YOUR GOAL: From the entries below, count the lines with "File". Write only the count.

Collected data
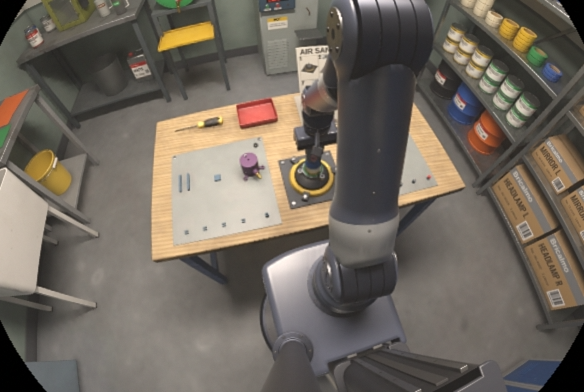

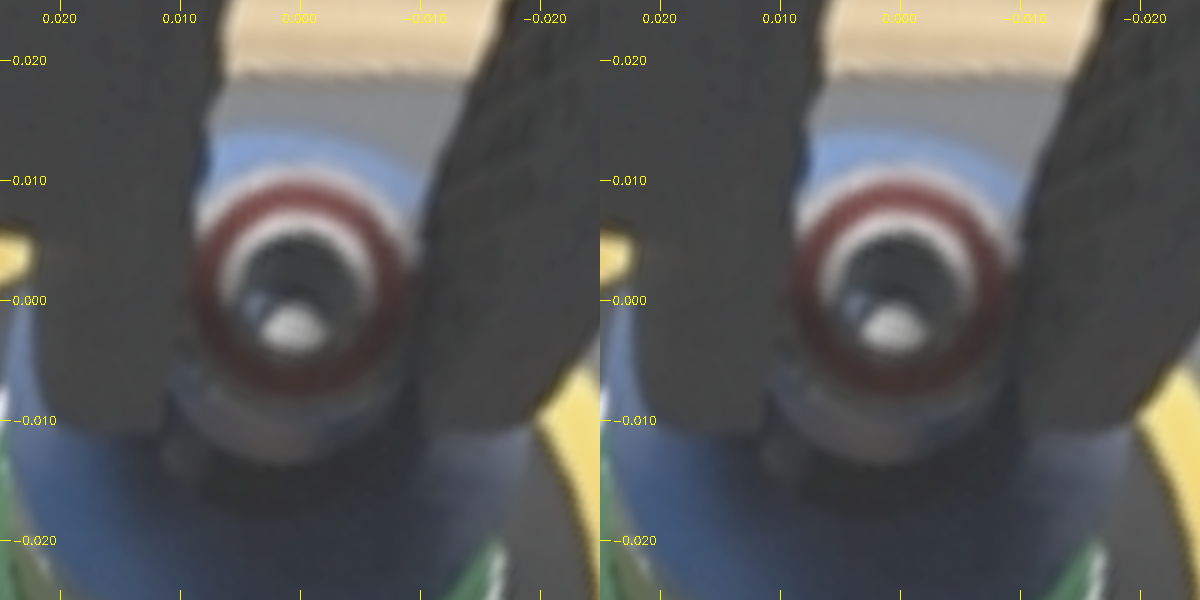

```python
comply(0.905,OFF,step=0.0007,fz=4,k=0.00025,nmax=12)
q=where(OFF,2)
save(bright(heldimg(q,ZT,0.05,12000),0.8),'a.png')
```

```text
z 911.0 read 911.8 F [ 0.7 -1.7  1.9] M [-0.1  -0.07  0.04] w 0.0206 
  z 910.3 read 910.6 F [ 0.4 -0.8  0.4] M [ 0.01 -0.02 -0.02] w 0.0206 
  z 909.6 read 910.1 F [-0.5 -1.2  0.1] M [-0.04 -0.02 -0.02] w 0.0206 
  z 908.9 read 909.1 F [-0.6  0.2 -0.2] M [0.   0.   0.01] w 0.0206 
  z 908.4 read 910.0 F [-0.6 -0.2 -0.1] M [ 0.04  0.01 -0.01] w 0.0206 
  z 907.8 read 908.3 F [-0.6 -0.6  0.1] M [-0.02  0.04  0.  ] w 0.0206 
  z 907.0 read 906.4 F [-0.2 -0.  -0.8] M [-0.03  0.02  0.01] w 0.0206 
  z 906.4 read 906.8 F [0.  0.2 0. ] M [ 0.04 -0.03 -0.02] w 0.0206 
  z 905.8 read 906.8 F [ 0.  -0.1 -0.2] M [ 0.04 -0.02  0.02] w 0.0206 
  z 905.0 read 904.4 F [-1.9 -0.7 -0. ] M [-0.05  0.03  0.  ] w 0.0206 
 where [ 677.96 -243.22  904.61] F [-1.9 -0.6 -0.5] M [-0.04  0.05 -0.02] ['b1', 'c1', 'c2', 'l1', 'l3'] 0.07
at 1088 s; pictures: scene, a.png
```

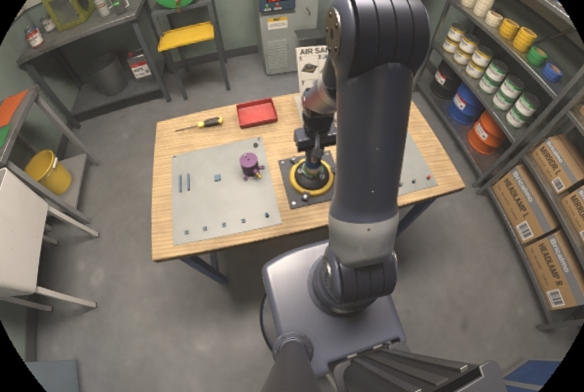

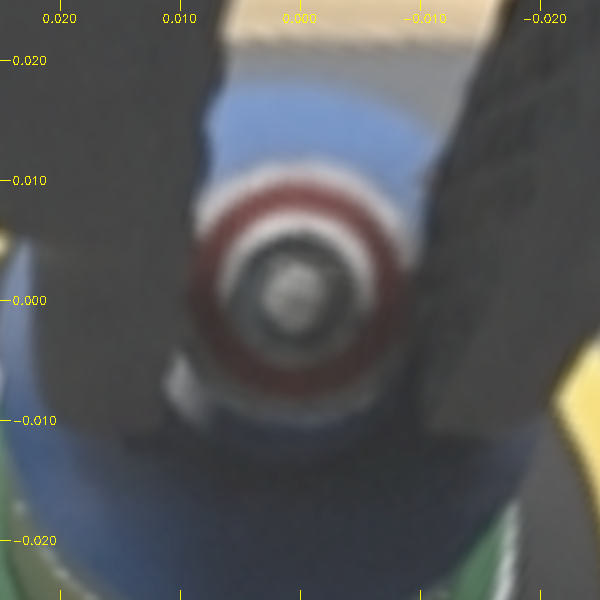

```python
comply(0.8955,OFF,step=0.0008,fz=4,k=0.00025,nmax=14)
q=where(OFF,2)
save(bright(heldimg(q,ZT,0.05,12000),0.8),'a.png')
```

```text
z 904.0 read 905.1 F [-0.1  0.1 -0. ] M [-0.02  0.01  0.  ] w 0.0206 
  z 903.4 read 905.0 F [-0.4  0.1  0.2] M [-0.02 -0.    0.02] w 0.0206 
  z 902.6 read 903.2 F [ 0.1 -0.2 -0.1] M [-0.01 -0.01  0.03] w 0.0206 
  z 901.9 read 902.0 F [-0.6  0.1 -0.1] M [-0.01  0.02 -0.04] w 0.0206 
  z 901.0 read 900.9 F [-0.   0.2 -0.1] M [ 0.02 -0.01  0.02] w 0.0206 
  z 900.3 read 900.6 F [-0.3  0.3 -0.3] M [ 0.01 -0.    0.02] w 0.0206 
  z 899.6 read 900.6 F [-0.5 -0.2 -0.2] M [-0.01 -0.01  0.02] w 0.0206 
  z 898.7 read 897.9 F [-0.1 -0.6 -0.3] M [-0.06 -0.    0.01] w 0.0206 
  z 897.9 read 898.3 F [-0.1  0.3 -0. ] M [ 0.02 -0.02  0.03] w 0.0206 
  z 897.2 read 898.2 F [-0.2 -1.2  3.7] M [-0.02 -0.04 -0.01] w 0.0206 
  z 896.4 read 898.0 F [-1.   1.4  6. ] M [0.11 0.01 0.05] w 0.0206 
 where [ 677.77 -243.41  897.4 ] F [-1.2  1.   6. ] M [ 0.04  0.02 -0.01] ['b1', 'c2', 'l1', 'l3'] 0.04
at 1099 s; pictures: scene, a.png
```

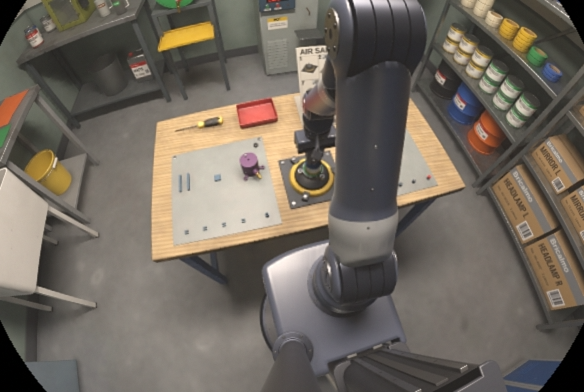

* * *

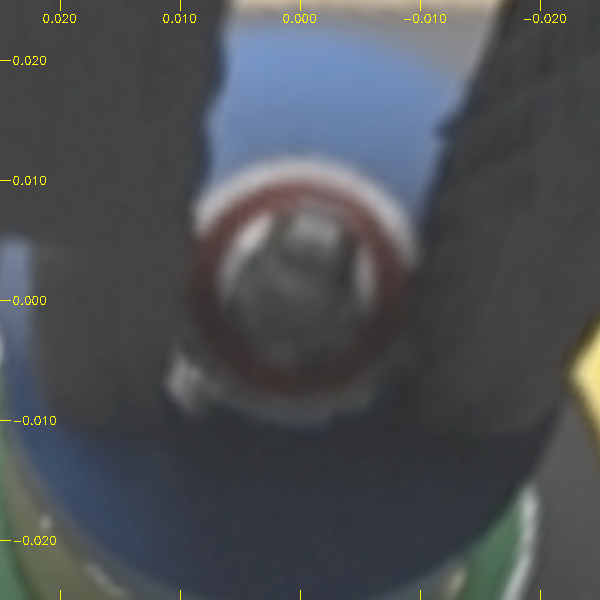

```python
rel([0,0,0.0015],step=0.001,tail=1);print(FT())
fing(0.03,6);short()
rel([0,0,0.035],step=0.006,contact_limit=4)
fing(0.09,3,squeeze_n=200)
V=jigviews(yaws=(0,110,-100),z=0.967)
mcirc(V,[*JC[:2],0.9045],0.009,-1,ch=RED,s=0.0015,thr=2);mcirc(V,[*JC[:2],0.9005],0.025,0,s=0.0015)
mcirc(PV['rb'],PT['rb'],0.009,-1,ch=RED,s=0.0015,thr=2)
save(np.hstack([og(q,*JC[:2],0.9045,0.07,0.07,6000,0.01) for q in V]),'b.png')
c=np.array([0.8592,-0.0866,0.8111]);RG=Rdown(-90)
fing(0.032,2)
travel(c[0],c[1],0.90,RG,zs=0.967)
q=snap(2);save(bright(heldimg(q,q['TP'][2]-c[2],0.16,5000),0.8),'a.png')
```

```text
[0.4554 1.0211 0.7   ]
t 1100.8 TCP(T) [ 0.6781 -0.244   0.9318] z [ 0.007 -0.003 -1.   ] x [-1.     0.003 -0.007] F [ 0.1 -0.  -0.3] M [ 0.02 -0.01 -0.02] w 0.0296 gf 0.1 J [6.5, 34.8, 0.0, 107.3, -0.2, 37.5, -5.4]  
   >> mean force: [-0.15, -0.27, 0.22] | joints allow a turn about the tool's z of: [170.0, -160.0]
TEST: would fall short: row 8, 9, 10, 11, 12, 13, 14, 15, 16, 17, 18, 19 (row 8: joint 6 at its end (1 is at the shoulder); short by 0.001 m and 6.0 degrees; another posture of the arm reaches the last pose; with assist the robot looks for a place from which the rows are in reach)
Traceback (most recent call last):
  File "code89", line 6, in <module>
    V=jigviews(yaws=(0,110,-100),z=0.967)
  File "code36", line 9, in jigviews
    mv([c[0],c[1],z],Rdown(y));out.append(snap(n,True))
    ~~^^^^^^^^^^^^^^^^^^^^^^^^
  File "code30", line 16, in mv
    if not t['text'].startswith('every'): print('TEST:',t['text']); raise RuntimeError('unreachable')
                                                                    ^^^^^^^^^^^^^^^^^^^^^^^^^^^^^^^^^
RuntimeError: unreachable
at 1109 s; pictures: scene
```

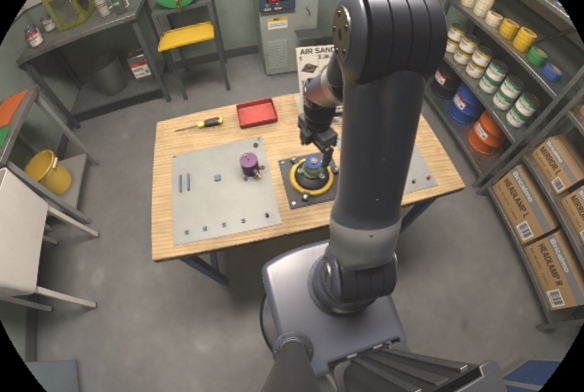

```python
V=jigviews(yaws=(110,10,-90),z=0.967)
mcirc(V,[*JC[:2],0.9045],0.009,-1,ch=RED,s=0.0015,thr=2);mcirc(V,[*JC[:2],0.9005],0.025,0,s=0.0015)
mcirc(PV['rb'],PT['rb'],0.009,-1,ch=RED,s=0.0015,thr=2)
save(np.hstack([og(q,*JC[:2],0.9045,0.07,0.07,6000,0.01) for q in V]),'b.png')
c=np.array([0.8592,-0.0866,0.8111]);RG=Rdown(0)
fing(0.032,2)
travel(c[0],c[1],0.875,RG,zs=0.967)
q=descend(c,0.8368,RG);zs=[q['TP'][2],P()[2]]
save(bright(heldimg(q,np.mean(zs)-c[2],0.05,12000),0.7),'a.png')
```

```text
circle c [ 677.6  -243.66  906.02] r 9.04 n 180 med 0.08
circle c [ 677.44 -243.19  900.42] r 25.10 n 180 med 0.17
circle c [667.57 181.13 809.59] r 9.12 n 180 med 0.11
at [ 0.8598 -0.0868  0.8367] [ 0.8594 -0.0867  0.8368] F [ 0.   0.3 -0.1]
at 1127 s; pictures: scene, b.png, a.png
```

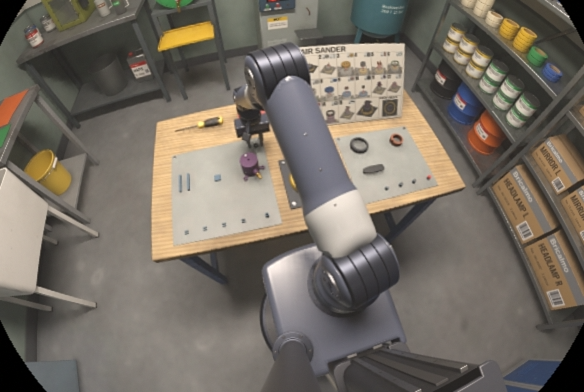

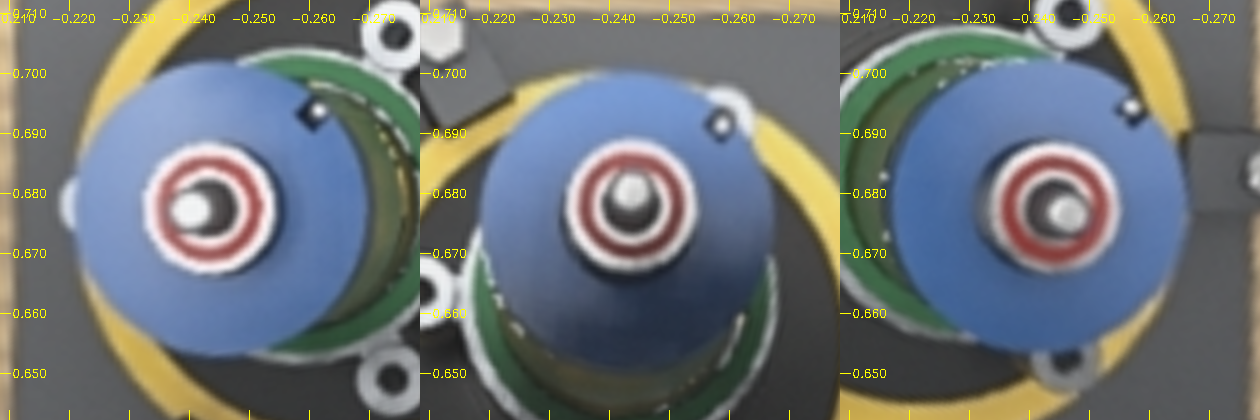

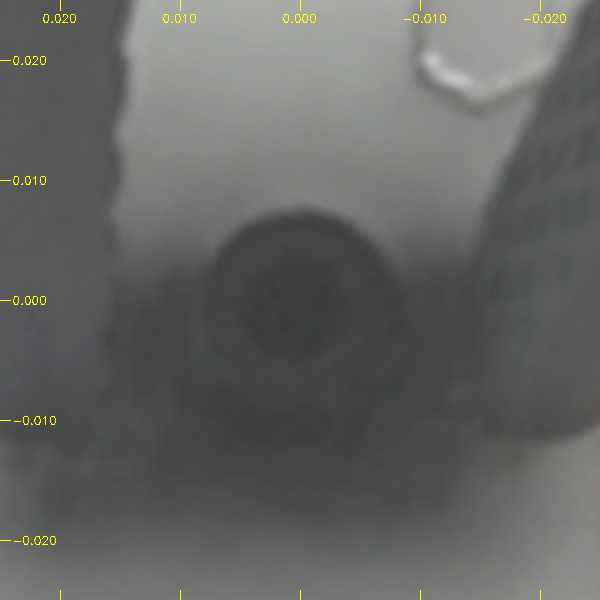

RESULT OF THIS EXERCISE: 3